A cela s'ajoutent les mauvais antécédents du recourant qui, même si son dernier retrait de permis de conduire remonte à presque dix ans, démontrent que celui-ci n'en est pas à sa première infraction routière, particulièrement en matière d'excès de vitesse.

c) Le recourant invoque l’utilité professionnelle que présente pour lui la possession de son permis de conduire. Selon la jurisprudence du Tribunal fédéral, lorsqu'il s'agit d'apprécier le besoin professionnel de conduire un véhicule à moteur, il convient de respecter le principe de la proportionnalité et de prendre par conséquent en considération la mesure dans laquelle le conducteur concerné est touché plus lourdement qu'un autre usager par un retrait de permis en raison de ses besoins professionnels (ATF 123 II 572, consid. 2c; v. aussi Tribunal administratif, arrêt CR.2006.0265 du 16 janvier 2007 et les références citées).

En l’espèce, même si le recourant est amené fréquemment à se déplacer pour des raisons professionnelles, rien n'indique qu'il sera empêché d'exercer sa profession de ******** et son activité d’administrateur de sa société familiale en cas de retrait. Dans ses écritures, le recourant ne mentionne notamment pas qu'il ne dispose d'aucun employé à même de le conduire, cas échant, sur les chantiers, ne serait-ce que pour le minimum de trois mois du retrait. Dans ces conditions, le besoin professionnel de conduire du recourant doit être pris en compte, mais de manière limitée.

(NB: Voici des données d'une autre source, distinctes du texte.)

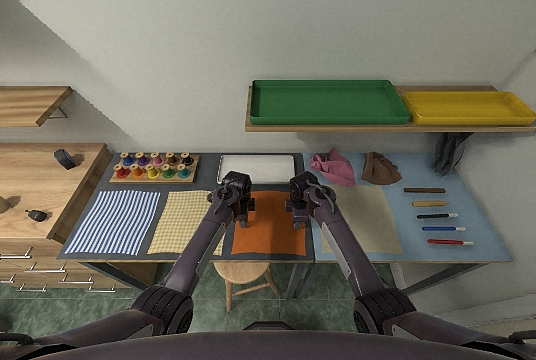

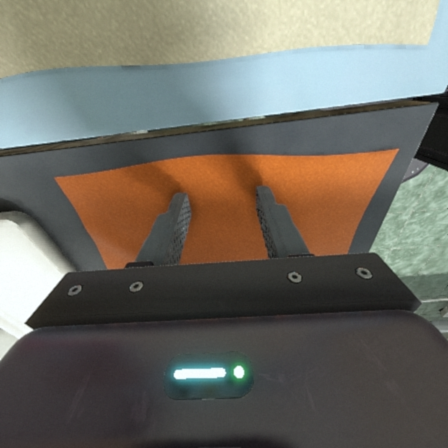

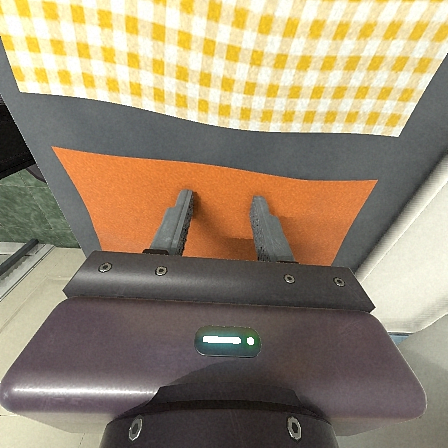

d) Ainsi eu égard à toutes les circonstances du cas présent, une augmentation de la durée du retrait de permis d’un mois par rapport au minimum légal de trois mois prend suffisamment compte de l’utilité professionnelle du permis, élément qui ne peut suffire à faire totalement abstraction de la gravité de l’excès de vitesse commis et des antécédents du recourant. Tout bien pesé, le tribunal estime par conséquent qu'un retrait de permis de quatre mois n'est pas disproportionné par rapport à l'ensemble des circonstances.

4.                                Conformément aux art. 38 et 55 LJPA, un émolument sera mis à la charge du recourant débouté.


 

Par ces motifs
la Cour de droit administratif et public

du Tribunal cantonal
arrête:

I.                                   Le recours est rejeté.

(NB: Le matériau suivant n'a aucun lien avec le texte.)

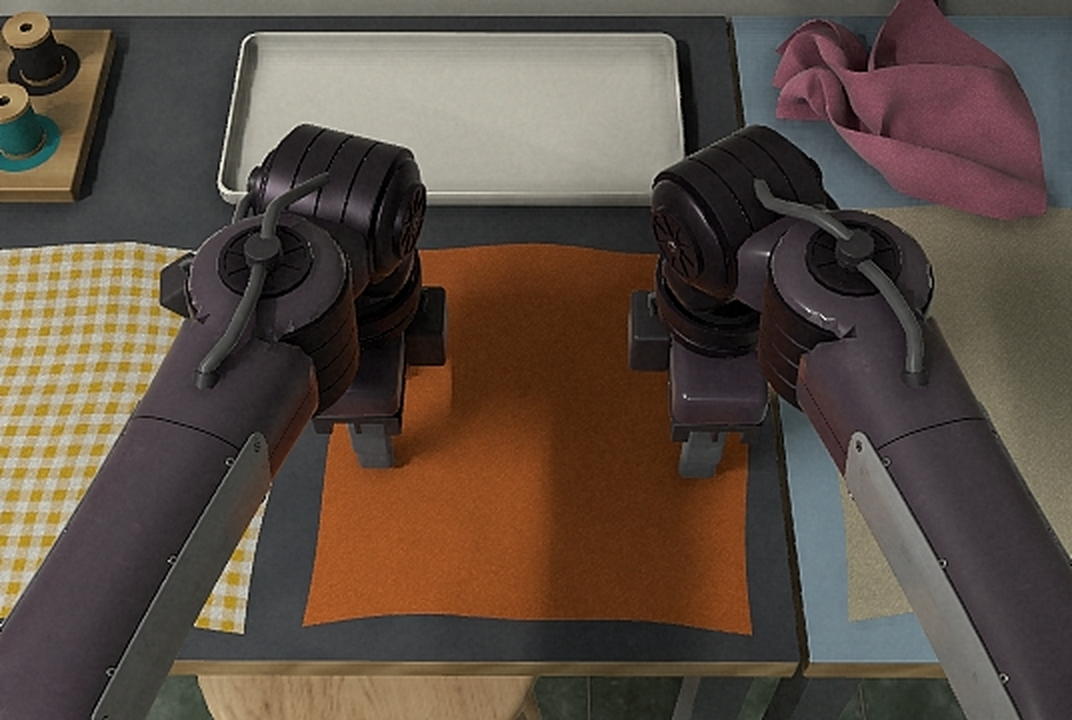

II.                                 La décision du Service des automobiles et de la navigation du 27 août 2007 est confirmée.

III.                                Un émolument de justice de 600 (six cents) francs est mis à la charge de M. X.________.

Lausanne, le 29 février 2008

 

La présidente:                                                                                           Le greffier:

                                                                    

                                                                    

Le présent arrêt est communiqué aux destinataires de l'avis d'envoi ci-joint.

Il peut faire l'objet, dans les trente jours suivant sa notification, d'un recours au Tribunal fédéral. Le recours en matière de droit public s'exerce aux conditions des articles 82 ss de la loi du 17 juin 2005 sur le Tribunal fédéral (LTF - RS 173.110), le recours constitutionnel subsidiaire à celles des articles 113 ss LTF. Le mémoire de recours doit être rédigé dans une langue officielle, indiquer les conclusions, les motifs et les moyens de preuve, et être signé. Les motifs doivent exposer succinctement en quoi l’acte attaqué viole le droit. Les pièces invoquées comme moyens de preuve doivent être jointes au mémoire, pour autant qu’elles soient en mains de la partie; il en va de même de la décision attaquée.